Distinct mathematical behavior of apoptotic versus non-apoptotic tumor cell death

Purpose: The presence or absence of a p53-dependent apoptosis response has previously been shown to greatly influence radiosensitivity in tumor cells. Here, we examine clonogenic survival curves for two genetically related oncogene transformed cell lines differing in the presence or absence of p53 and apoptosis. Solid tumor radiosensitivity patterns have been previously described for these lines. Materials and Methods: Oncogene- transformed fibroblasts derived from E1A + Ras transfection of p53-wild-type or p53-null mouse embryonic fibroblasts were plated as single cells and irradiated at increasing radiation doses in single fractions from 1.5 to 11 Gy. Clonogenic cell survival assays were obtained. Survival data are fit to a linear-quadratic relationship: S = e(-αD-βD²). Apoptosis was assessed and quantitated morpholOgiCally by staining with the fluorescent nuclear dye DAPI, by TUNEL assay for DNA fragmentation, and by measurement of apoptotic cysteine protease cleavage activity in cytosolic extracts. Results: Whereas radiation triggers massive apoptosis in the presence of p53, it produces no measurable DNA fragmentation, apoptotic cysteine protease cleavage activity, or morphological changes of apoptosis in the cells lacking p53. These contrasting mechanisms of death display dramatically different quantitative behavior: log-survival of apoptotic cells is linearly proportional to dose (S = e(-αD)), whereas survival of non-apoptotic (p53 null) is linear-quadratic with a significant quadratic contribution.
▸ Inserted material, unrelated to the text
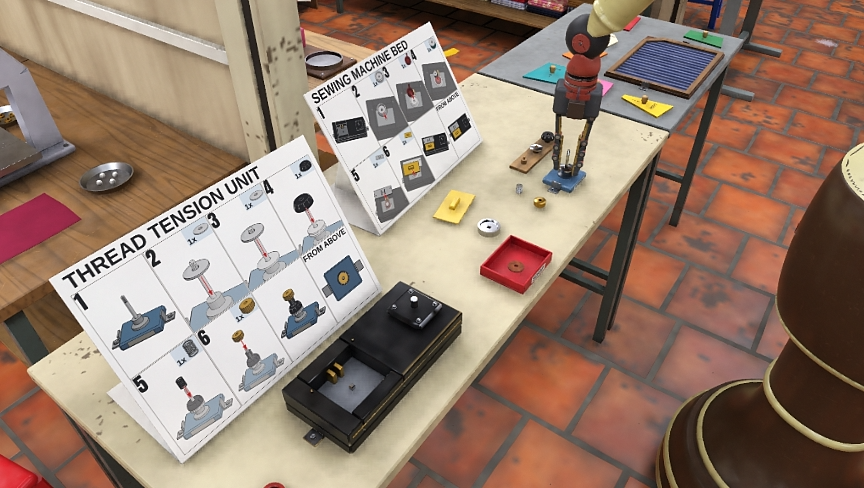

The surviving fraction at 2 Gy (SF-2) for p53-null cells was 70% verses 12% for p53-intact cells. Conclusions: In this system, apoptosis appears to exhibit a dominance of single-event which produces a very high α/β ratio, and no significant shoulder; whereas non-apoptotic death in this system exhibits a comparatively small linear component, a low α/β ratio, and a larger shoulder.